Ukraine's Defenses to Russian Bond Claims Rejected
The judge hearing Russia's lawsuit to enforce its $3 billion loan to Ukraine issued an opinion today, rejecting Ukraine's defenses to the lawsuit. Bloomberg and the Financial Times both have coverage of the decision. We've discussed the loan quite a bit here on Credit Slips, and also Ukraine's defenses to enforcement (e.g., here, and here, and here). The lawsuit is fascinating, in part because Ukraine's defenses ask the judge to use traditional contract law doctrines to police what is clearly an international dispute between sovereigns who have been engaged in armed conflict. As I have explained in more detail elsewhere, Ukraine's contract-law arguments were actually quite plausible, though by no means a sure thing. Among others, the defenses included duress (always a bit of a stretch, in my view), lack of capacity, and what would typically be called prevention and impracticability under U.S. law (characterized as implied terms of the contract by Ukraine).
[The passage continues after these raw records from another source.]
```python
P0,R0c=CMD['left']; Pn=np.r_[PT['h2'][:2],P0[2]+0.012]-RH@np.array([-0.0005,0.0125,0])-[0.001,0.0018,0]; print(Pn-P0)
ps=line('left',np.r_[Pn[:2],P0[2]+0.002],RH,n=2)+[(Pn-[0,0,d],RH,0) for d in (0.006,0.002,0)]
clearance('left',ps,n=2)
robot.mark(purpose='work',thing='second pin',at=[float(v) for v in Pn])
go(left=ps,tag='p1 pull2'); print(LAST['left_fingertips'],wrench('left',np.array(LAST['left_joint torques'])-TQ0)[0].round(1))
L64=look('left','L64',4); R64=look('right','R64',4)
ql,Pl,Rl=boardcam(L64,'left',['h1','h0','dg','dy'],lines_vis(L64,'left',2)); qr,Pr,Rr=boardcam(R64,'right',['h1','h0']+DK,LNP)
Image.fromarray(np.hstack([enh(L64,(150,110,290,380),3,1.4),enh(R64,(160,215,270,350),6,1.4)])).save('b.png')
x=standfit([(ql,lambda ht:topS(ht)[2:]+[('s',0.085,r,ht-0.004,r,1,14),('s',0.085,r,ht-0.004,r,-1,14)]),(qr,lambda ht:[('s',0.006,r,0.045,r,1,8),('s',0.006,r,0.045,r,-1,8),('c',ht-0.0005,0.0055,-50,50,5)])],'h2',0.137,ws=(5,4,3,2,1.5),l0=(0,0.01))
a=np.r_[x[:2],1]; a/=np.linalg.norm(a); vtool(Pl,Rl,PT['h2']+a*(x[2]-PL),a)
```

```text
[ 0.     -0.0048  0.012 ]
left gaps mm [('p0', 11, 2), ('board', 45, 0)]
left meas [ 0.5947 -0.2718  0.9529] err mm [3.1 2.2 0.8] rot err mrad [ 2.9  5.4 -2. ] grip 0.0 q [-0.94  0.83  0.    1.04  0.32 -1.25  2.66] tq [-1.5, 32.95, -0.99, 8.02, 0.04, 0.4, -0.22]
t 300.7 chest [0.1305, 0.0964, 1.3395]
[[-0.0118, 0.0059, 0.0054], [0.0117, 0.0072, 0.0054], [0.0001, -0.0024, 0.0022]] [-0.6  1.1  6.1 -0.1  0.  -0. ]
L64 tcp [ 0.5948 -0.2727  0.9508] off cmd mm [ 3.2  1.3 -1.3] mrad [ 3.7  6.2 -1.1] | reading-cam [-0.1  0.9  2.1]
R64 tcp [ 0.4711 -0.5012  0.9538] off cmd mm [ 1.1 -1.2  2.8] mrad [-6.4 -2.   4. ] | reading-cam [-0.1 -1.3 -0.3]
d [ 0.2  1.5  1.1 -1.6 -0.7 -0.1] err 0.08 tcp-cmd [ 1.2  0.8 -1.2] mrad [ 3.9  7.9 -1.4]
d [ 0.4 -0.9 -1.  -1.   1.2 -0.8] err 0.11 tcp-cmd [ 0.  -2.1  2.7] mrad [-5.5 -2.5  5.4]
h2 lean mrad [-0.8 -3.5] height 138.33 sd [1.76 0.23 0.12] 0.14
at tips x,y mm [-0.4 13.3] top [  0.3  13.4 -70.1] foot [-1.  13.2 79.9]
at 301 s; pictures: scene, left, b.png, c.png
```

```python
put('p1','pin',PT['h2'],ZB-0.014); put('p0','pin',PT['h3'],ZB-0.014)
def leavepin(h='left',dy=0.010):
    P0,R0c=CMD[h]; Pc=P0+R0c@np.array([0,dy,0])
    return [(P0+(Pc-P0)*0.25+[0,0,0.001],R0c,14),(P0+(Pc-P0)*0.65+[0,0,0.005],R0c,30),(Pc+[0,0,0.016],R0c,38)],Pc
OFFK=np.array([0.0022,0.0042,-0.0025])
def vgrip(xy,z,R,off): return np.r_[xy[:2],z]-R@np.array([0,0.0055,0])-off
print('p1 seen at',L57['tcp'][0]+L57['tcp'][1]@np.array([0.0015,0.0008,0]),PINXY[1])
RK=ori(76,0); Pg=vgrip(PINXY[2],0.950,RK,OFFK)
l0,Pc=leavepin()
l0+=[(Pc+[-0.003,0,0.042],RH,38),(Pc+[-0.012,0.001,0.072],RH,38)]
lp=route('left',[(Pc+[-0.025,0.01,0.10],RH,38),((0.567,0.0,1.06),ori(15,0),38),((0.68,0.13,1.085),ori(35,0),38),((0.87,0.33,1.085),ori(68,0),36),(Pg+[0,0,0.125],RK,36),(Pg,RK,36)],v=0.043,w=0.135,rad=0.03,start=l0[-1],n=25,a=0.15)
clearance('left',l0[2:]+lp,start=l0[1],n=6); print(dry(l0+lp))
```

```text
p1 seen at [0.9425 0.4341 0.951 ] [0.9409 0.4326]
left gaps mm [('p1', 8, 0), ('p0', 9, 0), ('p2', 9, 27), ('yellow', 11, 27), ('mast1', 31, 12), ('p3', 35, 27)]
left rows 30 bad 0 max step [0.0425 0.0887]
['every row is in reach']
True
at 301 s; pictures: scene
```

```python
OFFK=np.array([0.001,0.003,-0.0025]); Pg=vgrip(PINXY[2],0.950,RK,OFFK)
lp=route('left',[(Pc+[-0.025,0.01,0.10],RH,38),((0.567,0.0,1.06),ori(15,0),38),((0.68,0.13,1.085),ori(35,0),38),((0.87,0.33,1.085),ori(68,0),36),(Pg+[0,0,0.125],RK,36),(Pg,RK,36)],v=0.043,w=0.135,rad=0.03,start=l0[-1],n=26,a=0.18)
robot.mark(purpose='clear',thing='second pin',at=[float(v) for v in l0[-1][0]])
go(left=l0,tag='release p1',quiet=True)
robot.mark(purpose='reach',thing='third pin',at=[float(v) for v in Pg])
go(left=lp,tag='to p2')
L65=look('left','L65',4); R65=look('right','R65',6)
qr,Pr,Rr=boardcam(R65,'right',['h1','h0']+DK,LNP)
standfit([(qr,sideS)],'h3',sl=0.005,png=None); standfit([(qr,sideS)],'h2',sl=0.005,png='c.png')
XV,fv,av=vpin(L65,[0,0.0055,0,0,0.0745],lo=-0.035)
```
In a lengthy opinion, the judge rejected these defenses. The problem with the duress defense, as I mentioned in an earlier post, is that it asked the court to "take sides in a dispute over whether Russia has acted wrongfully, say by breaching international law." The court refused to do that: "The threats of the use of force by Russia in 2013 ... fall within the foreign act of state doctrine. They concern threats, and ultimately aggression by a state and armed conflict between states.... These acts are non-justiciable, and ... cannot give rise to a defence of duress in English law."
One of the benefits of Ukraine's prevention and impracticability arguments is that they could be couched in slightly less politically-charged terms. And in fact, the court's reached the merits of the defenses, going so far as to concede that Ukraine could "powerfully contend that military action by Russia in Crimea and eastern Ukraine has the economic effect of severely impeding the state's ability to meet its obligations" under the loan. But, the court ruled, because the loan was structured as a tradable bond, rather than a direct loan, the defenses were unavailable. Potential transferees, the court explained, would have to base the decision to buy the bonds on the express terms of the contract, not on implied promises not present in the text itself. Fair enough, I suppose, though that seems a bit of a non-sequitur. The need to protect the transferability of the bonds is an argument for not allowing Ukraine to escape its obligations to (innocent) transferees. But here, there was no transfer. So it remains a bit of a puzzle why a bondholder who affirmatively destroys the issuer's capacity to repay can nevertheless insist on repayment.